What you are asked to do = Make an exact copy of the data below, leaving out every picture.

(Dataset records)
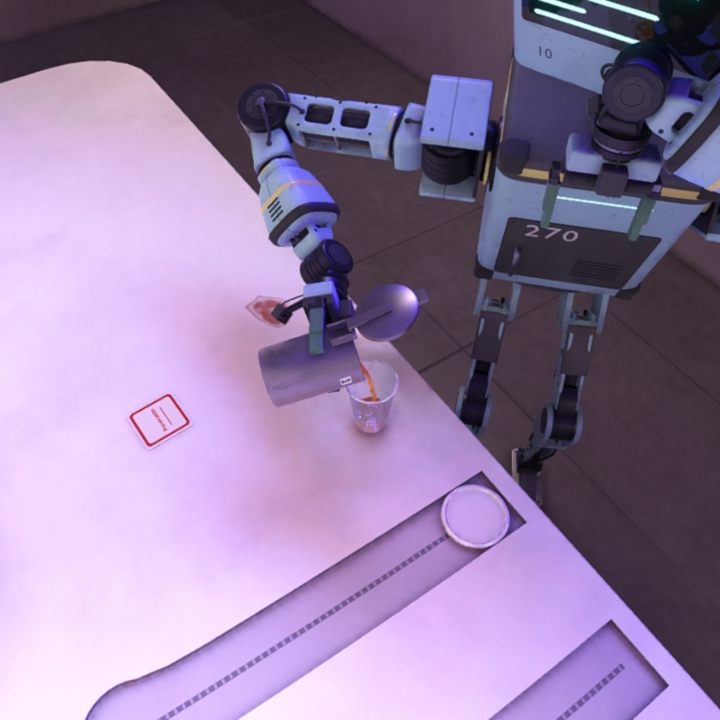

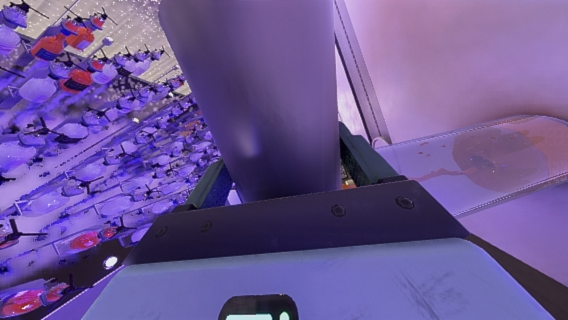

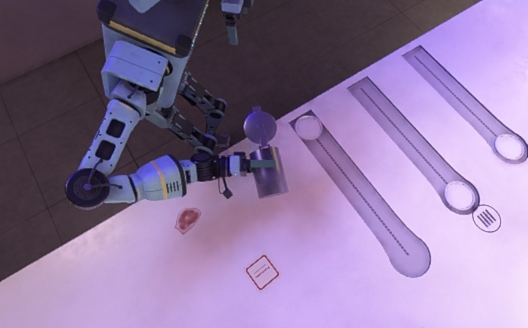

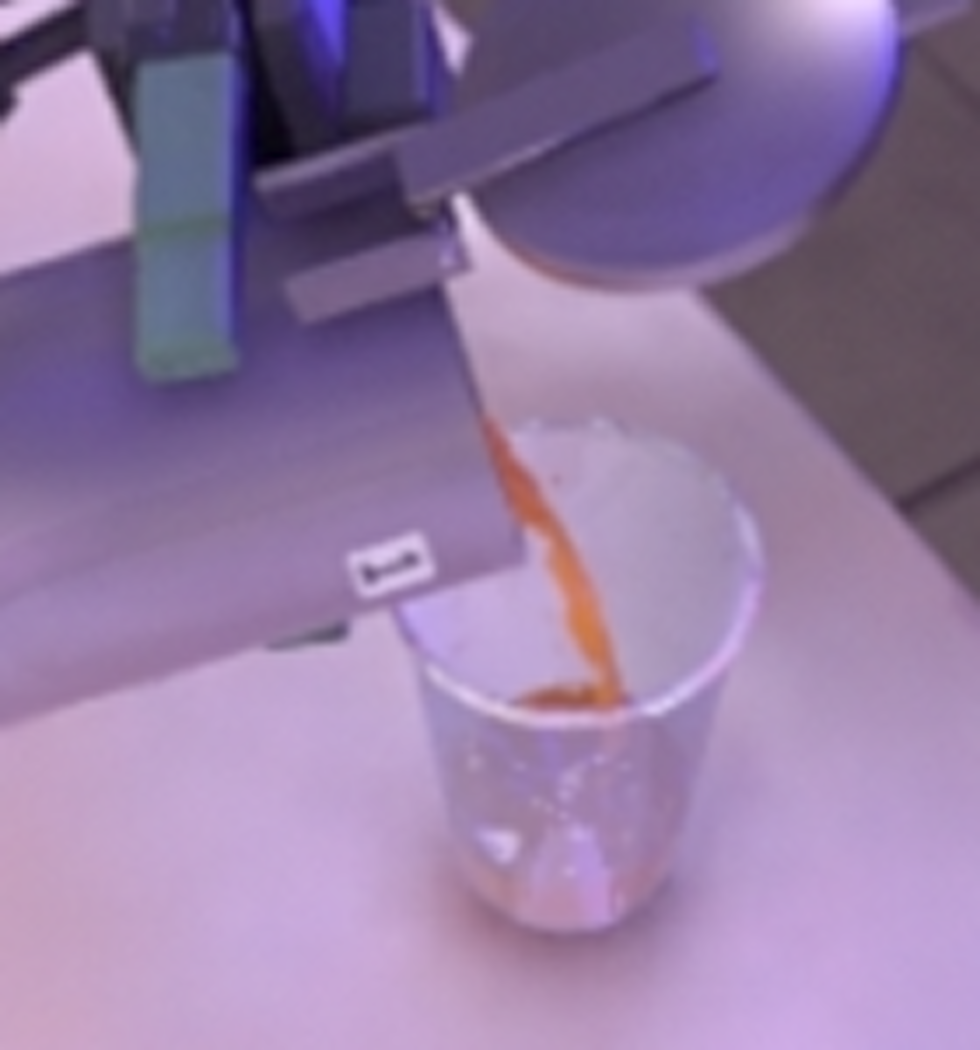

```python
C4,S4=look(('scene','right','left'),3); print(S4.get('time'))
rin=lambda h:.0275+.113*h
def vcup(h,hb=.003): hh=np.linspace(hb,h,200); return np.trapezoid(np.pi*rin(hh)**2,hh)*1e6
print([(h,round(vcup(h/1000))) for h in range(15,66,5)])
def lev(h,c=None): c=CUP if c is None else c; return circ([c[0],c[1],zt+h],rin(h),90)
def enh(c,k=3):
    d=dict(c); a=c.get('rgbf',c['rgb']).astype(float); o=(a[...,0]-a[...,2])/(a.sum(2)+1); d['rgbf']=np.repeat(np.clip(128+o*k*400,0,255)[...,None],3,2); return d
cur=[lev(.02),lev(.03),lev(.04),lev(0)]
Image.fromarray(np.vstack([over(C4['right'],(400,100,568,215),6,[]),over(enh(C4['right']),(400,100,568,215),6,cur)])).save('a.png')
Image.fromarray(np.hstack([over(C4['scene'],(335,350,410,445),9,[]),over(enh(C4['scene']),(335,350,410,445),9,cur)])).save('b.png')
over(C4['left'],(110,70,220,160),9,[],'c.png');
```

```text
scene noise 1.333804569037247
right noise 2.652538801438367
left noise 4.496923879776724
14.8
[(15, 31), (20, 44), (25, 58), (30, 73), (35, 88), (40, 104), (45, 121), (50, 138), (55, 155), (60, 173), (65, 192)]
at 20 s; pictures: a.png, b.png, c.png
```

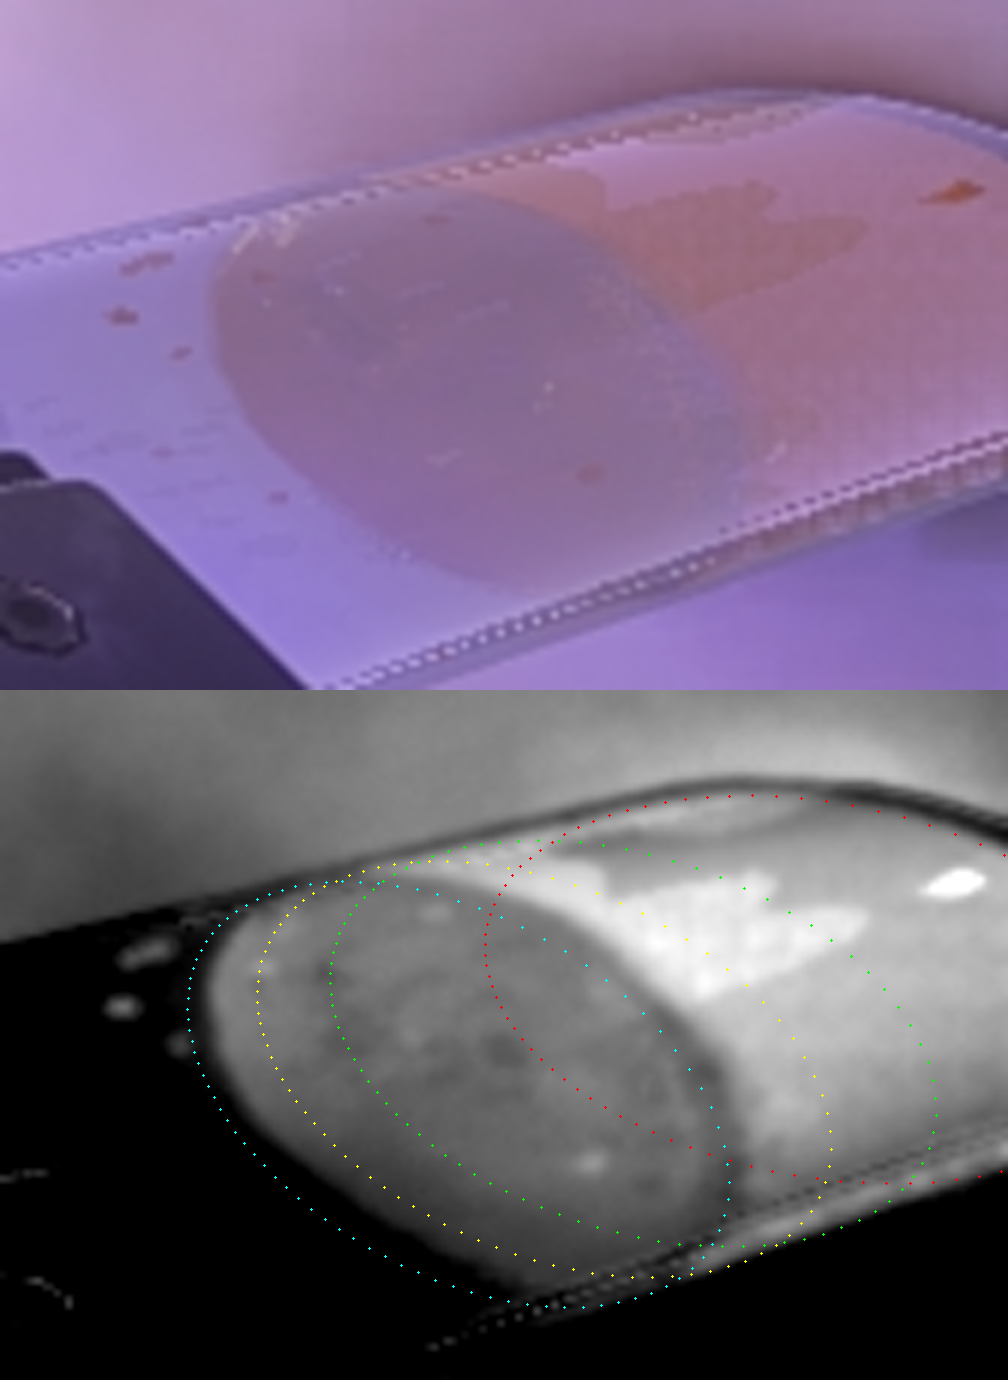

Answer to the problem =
```python
C4,S4=look(('scene','right','left'),3); print(S4.get('time'))
rin=lambda h:.0275+.113*h
def vcup(h,hb=.003): hh=np.linspace(hb,h,200); return np.trapezoid(np.pi*rin(hh)**2,hh)*1e6
print([(h,round(vcup(h/1000))) for h in range(15,66,5)])
def lev(h,c=None): c=CUP if c is None else c; return circ([c[0],c[1],zt+h],rin(h),90)
def enh(c,k=3):
    d=dict(c); a=c.get('rgbf',c['rgb']).astype(float); o=(a[...,0]-a[...,2])/(a.sum(2)+1); d['rgbf']=np.repeat(np.clip(128+o*k*400,0,255)[...,None],3,2); return d
cur=[lev(.02),lev(.03),lev(.04),lev(0)]
Image.fromarray(np.vstack([over(C4['right'],(400,100,568,215),6,[]),over(enh(C4['right']),(400,100,568,215),6,cur)])).save('a.png')
Image.fromarray(np.hstack([over(C4['scene'],(335,350,410,445),9,[]),over(enh(C4['scene']),(335,350,410,445),9,cur)])).save('b.png')
over(C4['left'],(110,70,220,160),9,[],'c.png');
```

```text
scene noise 1.333804569037247
right noise 2.652538801438367
left noise 4.496923879776724
14.8
[(15, 31), (20, 44), (25, 58), (30, 73), (35, 88), (40, 104), (45, 121), (50, 138), (55, 155), (60, 173), (65, 192)]
at 20 s; pictures: a.png, b.png, c.png
```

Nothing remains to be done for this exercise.